Ruanda e Burundi: dois pesos e duas medidas da Alemanha?
17 de julho de 2015
O Burundi é há vários meses palco de protestos contra o Presidente Pierre Nkurunziza, desde o anúncio da sua candidatura a um terceiro mandato nas presidenciais de 21 de julho. A oposição e os manifestantes afirmam que a decisão viola a Constituição e a crise política no país alarmou a comunidade internacional.
Menos atenção recebeu o vizinho Ruanda, que atravessa atualmente uma situação semelhante: o Presidente Paul Kagame quer ser reeleito em 2017, embora a Constituição limite os mandatos presidenciais a dois sucessivos. Esta semana, o Parlamento aprovou uma emenda constitucional que será votada pela população e que poderá permitir a candidatura do chefe de Estado a um terceiro mandato.
Bom presidente, mau presidente
Dois países, dois presidentes que vêem a Constituição nacional como um obstáculo. No entanto, enquanto o embaixador alemão no Ruanda é bastante claro nas críticas ao Burundi, o caso ruandês é encarado de forma muito diferente. Peter Fahrenholtz apoia o referendo que poderá permitir alterar a Constituição no Ruanda, afirmando que o processo será “totalmente transparente e justo”.
O embaixador alemão falava ao jornal ruandês New Times, numa entrevista em que, por outro lado, deixa uma recomendação ao Presidente do Burundi: “o melhor seria afastar-se e deixar o país avançar”.
Declarações que surpreenderam o professor de Política de Desenvolvimento da Universidade de Antuérpia, Stef Vandeginste. O académico questiona o facto de as autoridades alemãs criticarem o Burundi mas continuarem a tratar o Ruanda como um Estado modelo afirmando que “a entrevista parece sugerir que isto é uma história de bons contra maus. E a pergunta que se impõe é o que torna o Burundi um caso mau e o Ruanda um caso bom”.

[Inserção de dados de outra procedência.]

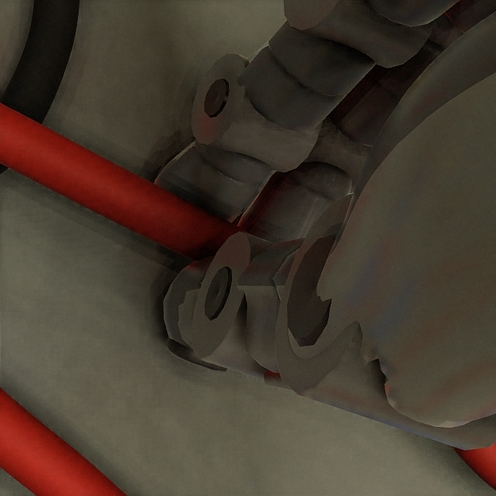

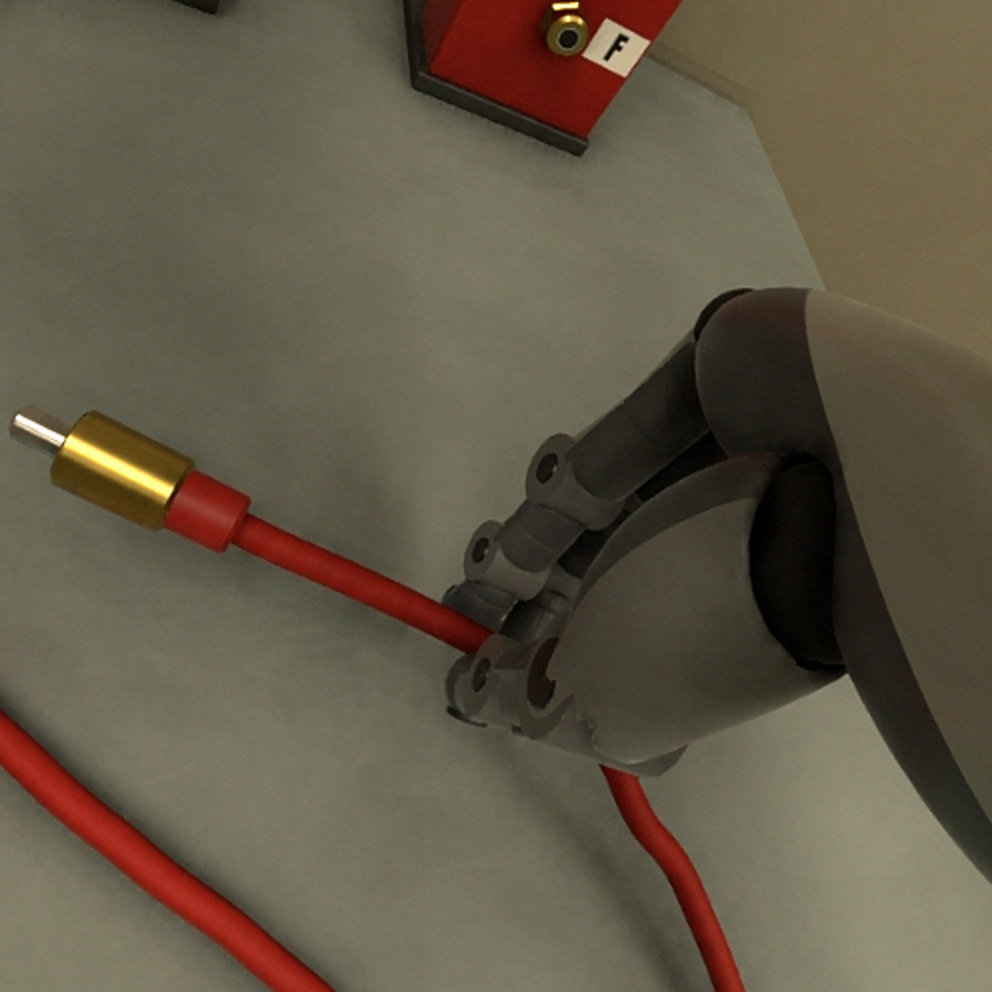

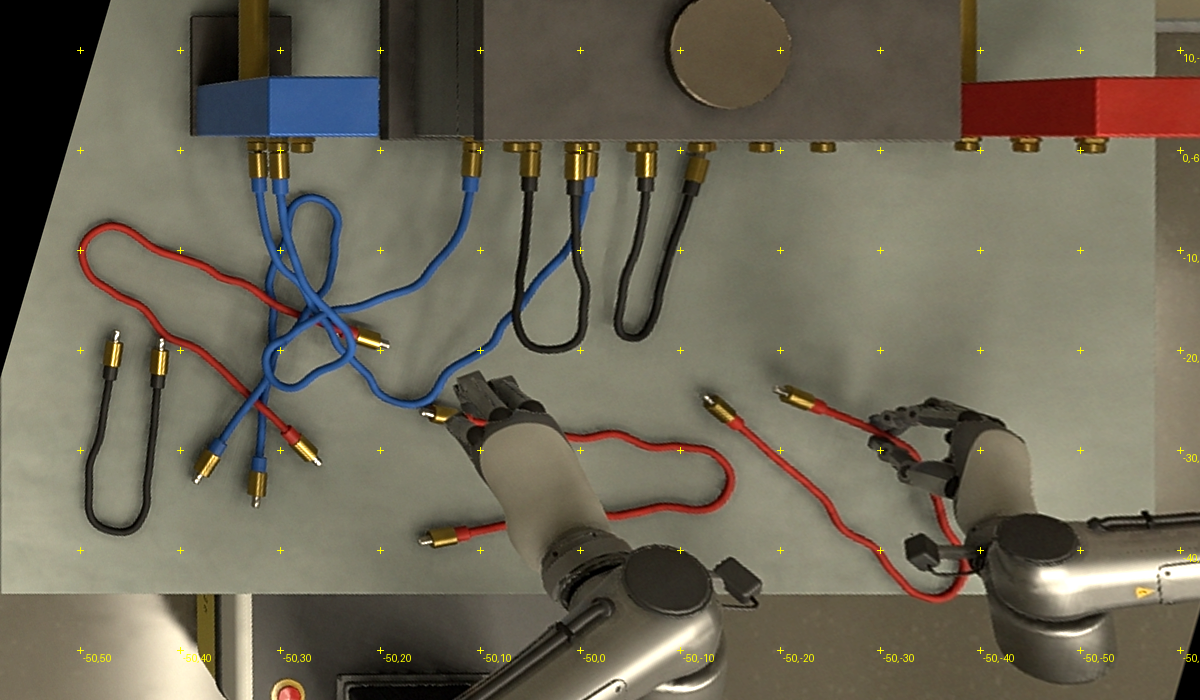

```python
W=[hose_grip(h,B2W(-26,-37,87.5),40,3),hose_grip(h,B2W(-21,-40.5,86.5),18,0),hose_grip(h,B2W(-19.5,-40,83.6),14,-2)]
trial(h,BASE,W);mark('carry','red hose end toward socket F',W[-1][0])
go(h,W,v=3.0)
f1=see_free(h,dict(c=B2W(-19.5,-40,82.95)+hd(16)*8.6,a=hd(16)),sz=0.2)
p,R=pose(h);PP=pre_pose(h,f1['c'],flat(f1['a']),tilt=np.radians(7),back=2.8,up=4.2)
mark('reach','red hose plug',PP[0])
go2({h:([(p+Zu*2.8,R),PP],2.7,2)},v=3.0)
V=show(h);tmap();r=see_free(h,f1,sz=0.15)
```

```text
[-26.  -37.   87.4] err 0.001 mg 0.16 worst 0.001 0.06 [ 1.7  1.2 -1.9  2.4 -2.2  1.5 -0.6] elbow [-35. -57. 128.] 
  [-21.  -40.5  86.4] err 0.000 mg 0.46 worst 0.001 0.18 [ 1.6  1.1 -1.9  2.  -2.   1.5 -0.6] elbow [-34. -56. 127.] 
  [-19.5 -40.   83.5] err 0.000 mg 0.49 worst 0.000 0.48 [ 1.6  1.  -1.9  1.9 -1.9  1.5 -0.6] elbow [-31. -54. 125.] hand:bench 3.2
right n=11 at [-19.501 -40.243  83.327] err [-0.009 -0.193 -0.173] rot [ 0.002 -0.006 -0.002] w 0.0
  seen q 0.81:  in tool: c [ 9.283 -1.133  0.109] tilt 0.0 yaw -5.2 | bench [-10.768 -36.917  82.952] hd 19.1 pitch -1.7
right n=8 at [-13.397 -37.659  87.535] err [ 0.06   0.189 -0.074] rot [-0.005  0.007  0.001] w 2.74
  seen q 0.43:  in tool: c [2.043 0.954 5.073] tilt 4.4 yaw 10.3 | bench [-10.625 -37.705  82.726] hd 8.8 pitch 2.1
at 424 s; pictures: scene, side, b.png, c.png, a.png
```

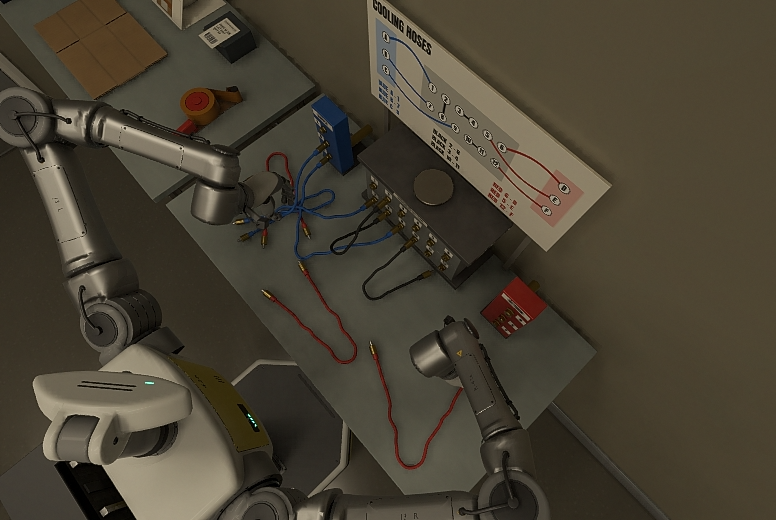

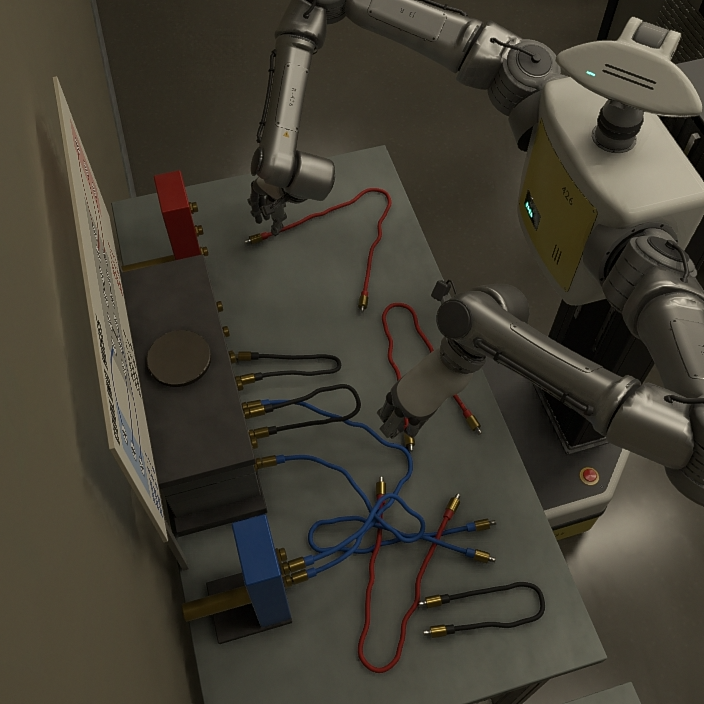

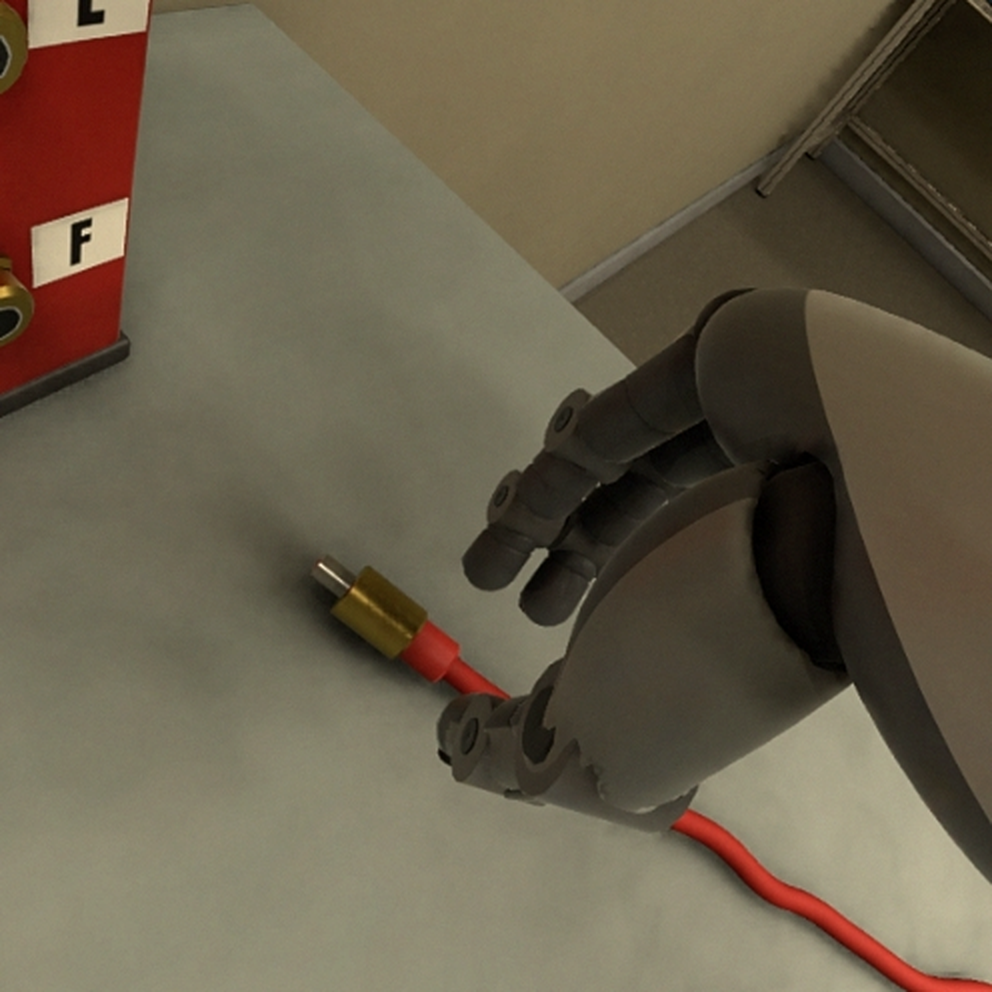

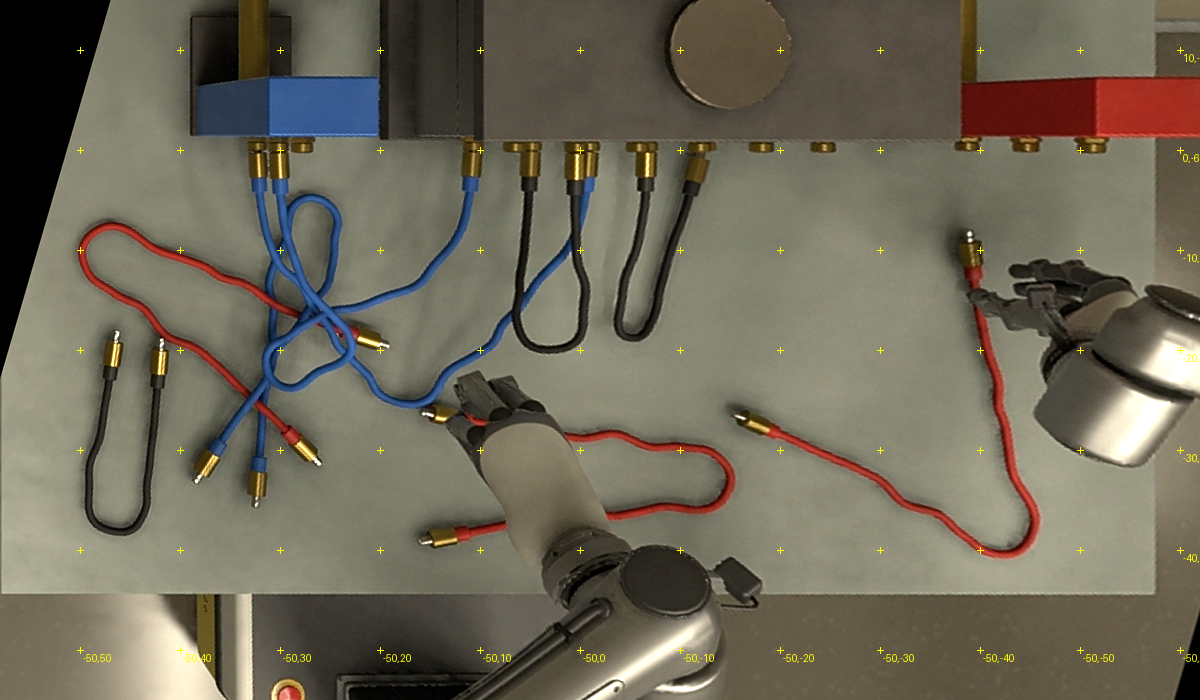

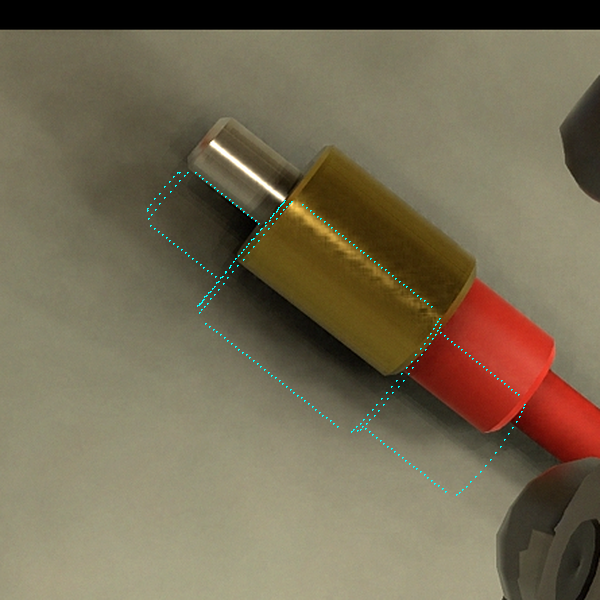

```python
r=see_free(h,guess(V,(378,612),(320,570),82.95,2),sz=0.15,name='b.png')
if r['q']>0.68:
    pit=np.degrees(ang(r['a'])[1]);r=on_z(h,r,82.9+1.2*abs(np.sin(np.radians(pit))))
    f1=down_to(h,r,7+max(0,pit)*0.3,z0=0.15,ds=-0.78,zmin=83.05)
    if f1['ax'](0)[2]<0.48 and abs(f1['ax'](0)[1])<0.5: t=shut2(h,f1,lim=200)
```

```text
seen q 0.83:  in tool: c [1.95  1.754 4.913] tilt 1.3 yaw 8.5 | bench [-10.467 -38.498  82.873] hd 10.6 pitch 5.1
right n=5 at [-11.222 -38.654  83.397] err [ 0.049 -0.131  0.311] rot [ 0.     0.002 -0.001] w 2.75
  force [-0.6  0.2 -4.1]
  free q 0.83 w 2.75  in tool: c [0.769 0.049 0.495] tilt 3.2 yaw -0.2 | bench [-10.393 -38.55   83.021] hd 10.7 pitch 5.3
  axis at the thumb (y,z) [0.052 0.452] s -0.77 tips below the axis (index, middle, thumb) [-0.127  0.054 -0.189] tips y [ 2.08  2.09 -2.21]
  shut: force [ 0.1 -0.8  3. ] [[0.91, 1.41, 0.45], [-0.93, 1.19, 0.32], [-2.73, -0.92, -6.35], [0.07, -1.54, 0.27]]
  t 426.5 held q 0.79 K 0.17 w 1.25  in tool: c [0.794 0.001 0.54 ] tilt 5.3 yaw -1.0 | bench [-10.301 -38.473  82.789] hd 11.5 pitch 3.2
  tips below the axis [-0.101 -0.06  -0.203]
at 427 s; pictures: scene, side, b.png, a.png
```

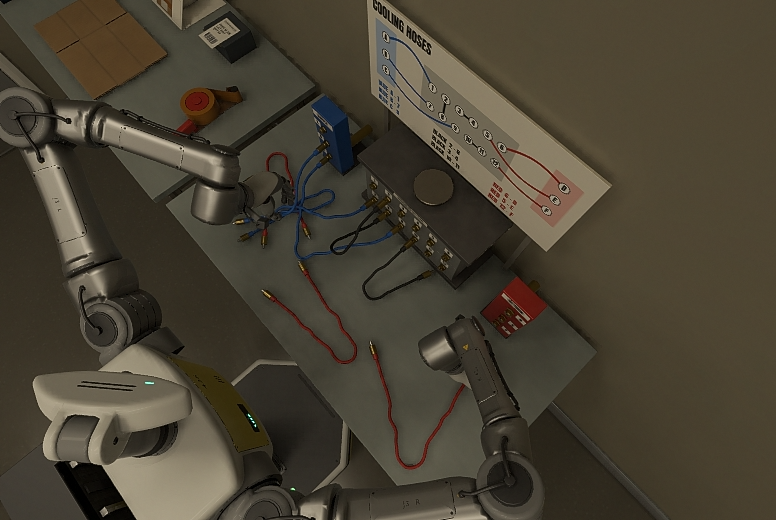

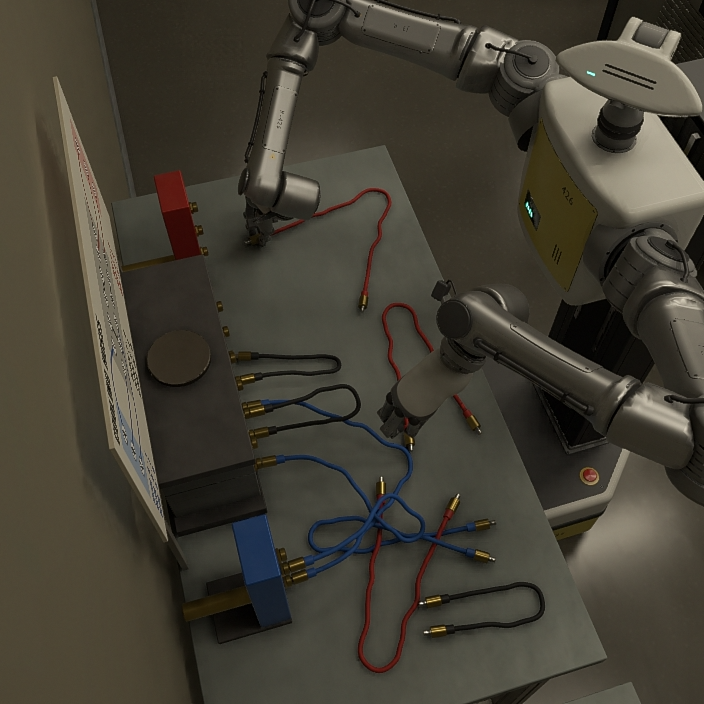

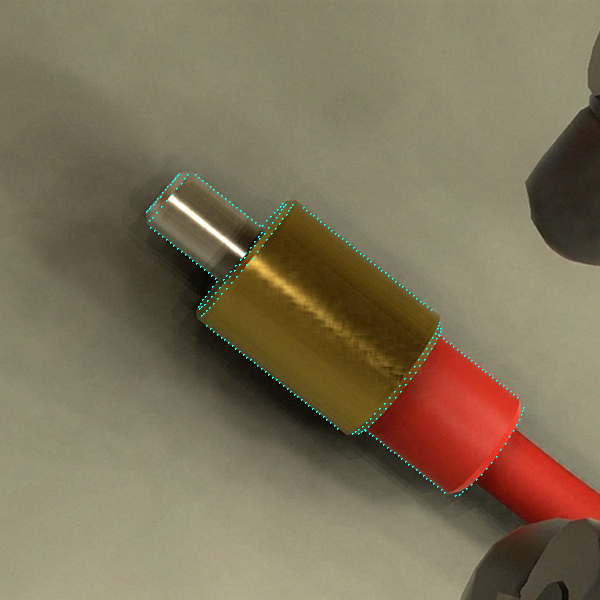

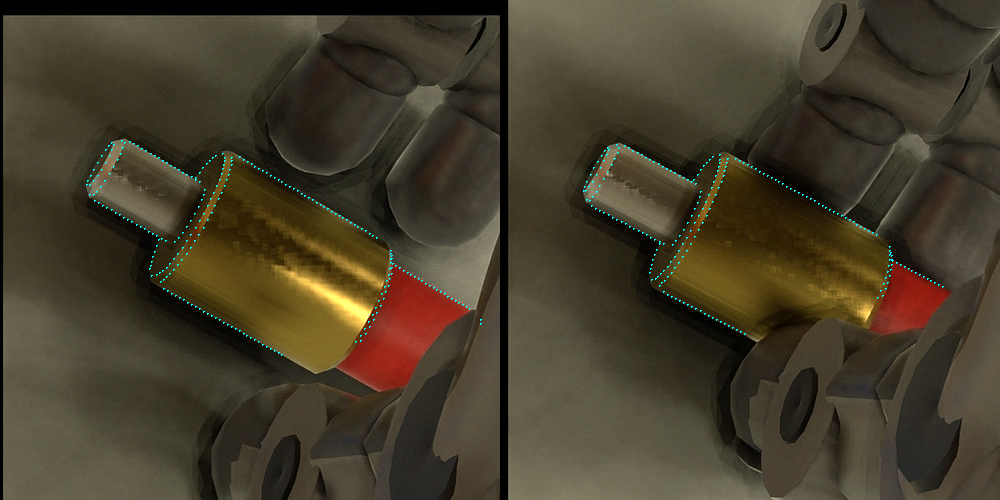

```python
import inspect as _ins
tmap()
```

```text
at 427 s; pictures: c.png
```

“Será que o Ruanda respeita mais a democracia e os direitos humanos? Há mais liberdade de imprensa e de expressão? Há uma sociedade civil mais ativa?”, são as questões colocadas por Vandeginste. E o académico não hesita na resposta: “acho que não”.
Restrições à liberdade
De acordo com a Amnistia Internacional, a liberdade de imprensa é muito limitada no Ruanda e a oposição é alvo de perseguições. Fred Muvunyi, jornalista ruandês, viu-se forçado a fugir do país em maio, rumo à Holanda. “Não há um conflito no Ruanda, mas não tenho os meus direitos, como cidadão, no meu país”, explica. O jornalista que acrescenta: “fazem-se tantos elogios ao Ruanda, à nossa economia, e nós concordamos, mas queremos que haja simultaneamente valores e princípios democráticos.”
Muvunyi considera que a comunidade internacional deveria exercer uma maior pressão sobre o Presidente Paul Kagame com vista a uma maior abertura política e democrática no Ruanda.
E levanta-se a questão: como é que o Governo alemão avalia as situações do Burundi e do Ruanda de formas tão distintas? Confrontado pela DW com as declarações do embaixador alemão no Ruanda, o ministério alemão dos Negócios Estrangeiros escusou-se a comentar a entrevista de Fahrenholtz, limitando-se a sublinhar que o ministério já expressou várias vezes a preocupação do Governo Federal acerca da situação atual do Burundi.
“Não contem connosco”
Segundo o professor Stef Vandeginste, tomadas de posição como as do embaixador podem ser perigosas. “Estas declarações são desastrosas para a credibilidade dos esforços dos parceiros de desenvolvimento para apoiar a democracia e a justiça, porque, acima de tudo, dizem aos activistas locais que lutam pela democracia ‘não contem connosco’.
O jornalista Fred Muvunyi afirma mesmo que uma emenda constitucional pode ser fatal para o futuro do Ruanda e sublinha que “a população não deve olhar para a questão da emenda constitucional no presente, mas sim no futuro. Kagame não pode ser Presidente para sempre. Se o seu sucessor for um fracasso será horrível para os ruandeses, porque será impossível remover essa pessoa do poder”.